No, non commettiamo l'errore di voler trovare gran disegni di grandi Vecchi dietro a eventi che sono immensamente diversi. Esiste una conseguenza negativa dei recenti fatti internazionali che sembra accomunarli tutti, e cioè che è nata la cosiddetta politica della paura, dove i governi impongono sui cittadini misure politiche, o economiche, o culturali inaccettabili col pretesto di combattere mali superiori che ci minacciano (Bin Laden, la crisi economica, le malattie epidemiche ecc.). Ma ritengo che questo sia un effetto che il Potere cavalca, non lo ha pianificato. Il Potere ha pianificato altre cose terribili, ma sono cose separate e non unite da una trama.

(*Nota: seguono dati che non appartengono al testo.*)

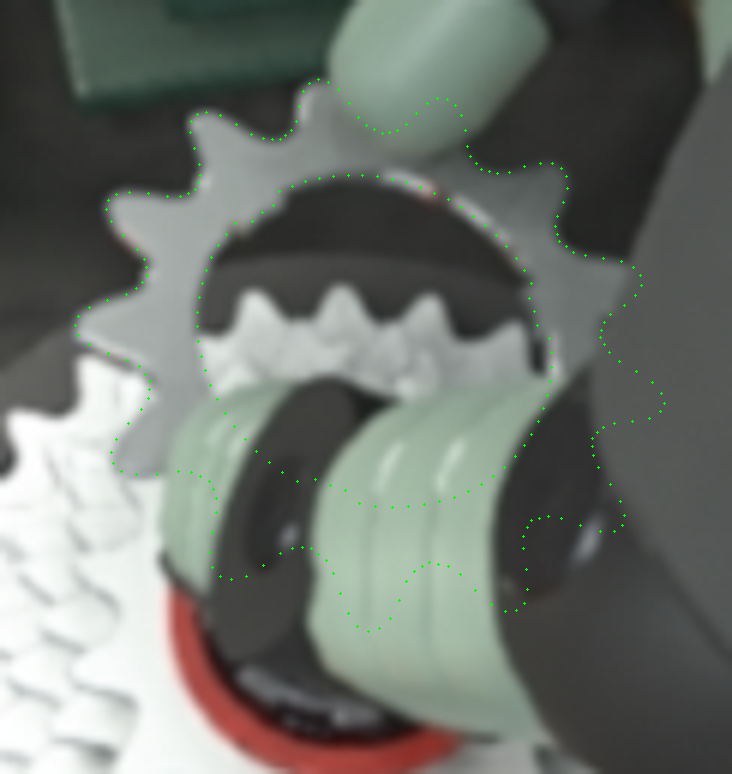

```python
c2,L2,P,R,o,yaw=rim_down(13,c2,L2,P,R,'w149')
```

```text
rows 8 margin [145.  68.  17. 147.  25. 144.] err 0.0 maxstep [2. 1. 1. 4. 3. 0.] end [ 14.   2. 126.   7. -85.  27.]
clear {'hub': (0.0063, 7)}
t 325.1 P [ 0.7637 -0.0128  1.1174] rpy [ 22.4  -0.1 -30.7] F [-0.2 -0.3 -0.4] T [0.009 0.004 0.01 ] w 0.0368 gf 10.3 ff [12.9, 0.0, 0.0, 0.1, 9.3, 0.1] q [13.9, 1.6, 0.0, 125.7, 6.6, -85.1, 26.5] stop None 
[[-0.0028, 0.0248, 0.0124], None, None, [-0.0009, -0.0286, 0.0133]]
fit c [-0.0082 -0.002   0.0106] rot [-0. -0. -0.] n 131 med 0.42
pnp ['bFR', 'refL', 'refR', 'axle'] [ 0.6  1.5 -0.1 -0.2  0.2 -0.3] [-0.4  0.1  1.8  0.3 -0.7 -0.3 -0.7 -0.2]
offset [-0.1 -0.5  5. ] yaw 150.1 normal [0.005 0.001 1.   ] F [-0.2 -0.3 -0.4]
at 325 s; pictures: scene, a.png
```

Che ruolo svolgono i media in tutto questo?

Come sempre pensano a conservare le poltrone e i privilegi e non a informare.

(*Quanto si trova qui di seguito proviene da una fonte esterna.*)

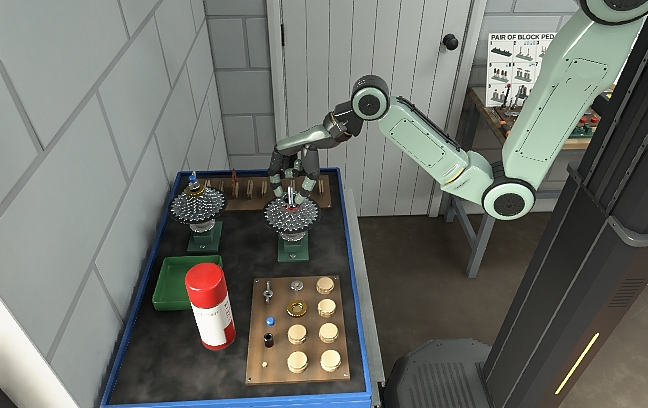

Lei ha scritto un saggio 'Il più Grande Crimine' (consultabile all'indirizzo http://www.paolobarnard.info/interventi_indice.php - oltre 60 pagine regolarmente aggiornate da nuovi approfondimenti). 60 pagine in costante aggiornamento non si riassumono in poche righe. Possiamo però provarci? Può provare a spiegare ai nostri lettori in cosa consiste questo 'Grande Crimine' e perché non ne sentiranno mai parlare al TG della sera o su uno qualsiasi dei quotidiani che acquistano in edicola?

E' la pianificazione partita circa 70 anni fa da parte dei poteri finanziari internazionali per tornare al potere assoluto di cui godevano prima dell'avvento delle democrazie partecipative, e che ha previsto la distruzione della sovranità degli Stati (in particolare quella monetaria), della loro autonomia legislativa, del loro potere di tutelare la cittadinanza e il lavoro, e dei cittadini stessi come attori politici. Ci sono riusciti in pieno e nel saggio spiego come, prove alla mano. Nel fare questo hanno seminato 50 anni di sofferenze indicibili. Ma basta guardarsi intorno e lo si vede…

Ha mai paura di esprimere le proprie idee? Le capita mai, rileggendo qualche suo articolo di pensare "forse questo non dovevo scriverlo, anche se è vero..."?

No.

I suoi articoli e le sue idee sono estremamente diffusi soprattutto su Internet, chi li legge ha però spesso già una visione molto in sintonia con la sua anche perché vengono ripresi da siti che hanno un tipo di pubblico molto selezionato in tal senso. Si è mai posto il problema di come si possono raggiungere 'gli altri'? Quelli che rappresentano la maggioranza silenziosa, spesso distratta da problemi reali, o attratta più dalle vicende del grande fratello che dalle questioni che influenzano drammaticamente anche le loro esistenze?

E' il mio cruccio continuo, infatti ogni volta che mi invitano a serate col pubblico io insisto che "siano chiamate le persone comuni, non i soliti attivisti". Purtroppo come giornalista sono stato allontanato da tutti i media di massa per cui lavoravo, e oggi fatico molto a raggiungere il pubblico medio.

Come se ne esce? Realisticamente, e non utopisticamente, secondo lei? O non se ne esce più e ormai i giochi sono fatti?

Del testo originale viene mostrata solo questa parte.